I often quote this examination of love from Sheldon Kopp’s book If You Meet the Buddha on the Road Kill Him. He says this: “Love is sometimes living with the helpless knowing that I can do nothing about another person’s pain. You can sit with that one for a while.


I came across the meaning of that years ago. It was fairly soon after I had read the book and I was with my mother in Upper New York State right after my father's passing. I started trying to do everything I could for my mother-- cook dinner, take her out to dinner, take her to a movie, do this do that, until finally she said to me “Stop, I need to grieve.” I realized what I was doing. I was hurting because she was hurting, and I wanted somehow or another to take her pain away. Surely I wanted her to feel better, but I also wanted to feel better myself.

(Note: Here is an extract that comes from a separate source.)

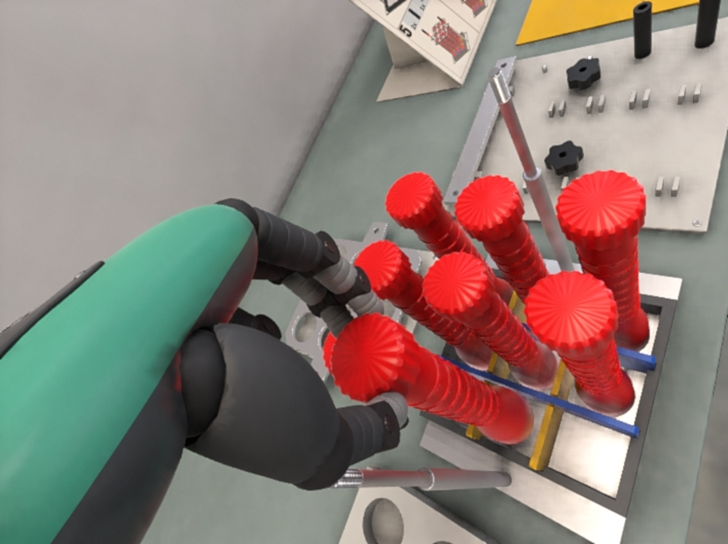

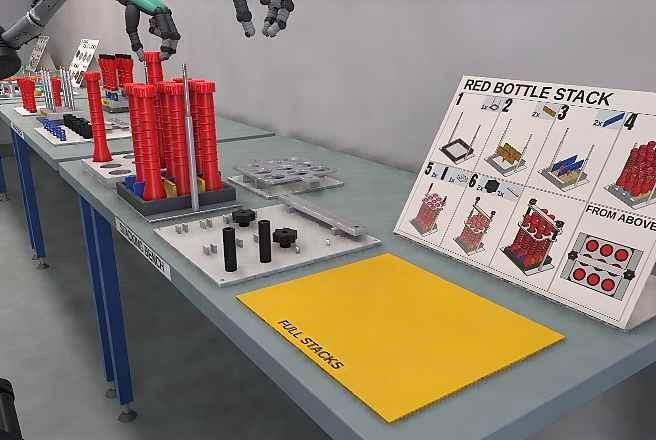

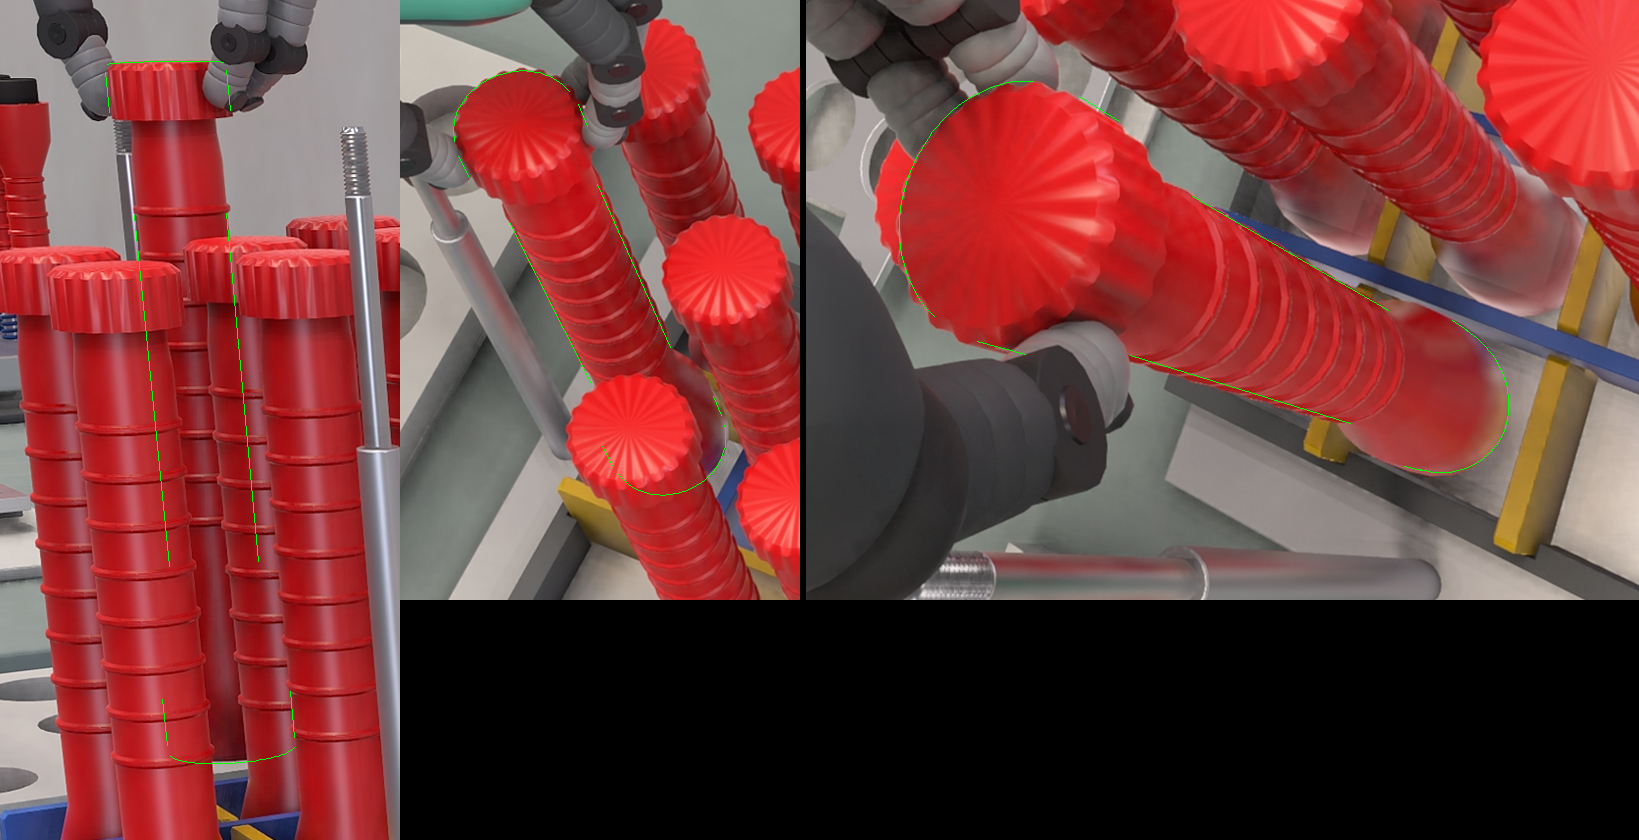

When she told me to stop, the quote from Sheldon Kopp came into my mind and I realized that all I could do was to be with her and her pain. I couldn't carry it; I couldn't fix it; I couldn't quickly make it better, but I could be here with you. So I am amending that quote by saying, “I can do nothing about another person's pain, but I can be here with you; I can offer you my presence. I can offer you my love, my compassion, my embracing you as a fellow human being. And even though I can't take away your pain, even though I would like to, I can be here with you as you move through whatever it is you need to move through.


What a blessing that teaching was and continues to be. 


This was such a powerful gathering this morning with all of our sharing, our questions, our doubts, our fears, our pain, our joy, our ability to be together and to create a Sacred Space.


For all of this, for all of you, for all who we are together, for all of those who are on this journey with us, those we know and those we do not, my prayer continues to be “May all beings be at peace; may all beings be free of suffering; may all beings remember who they are.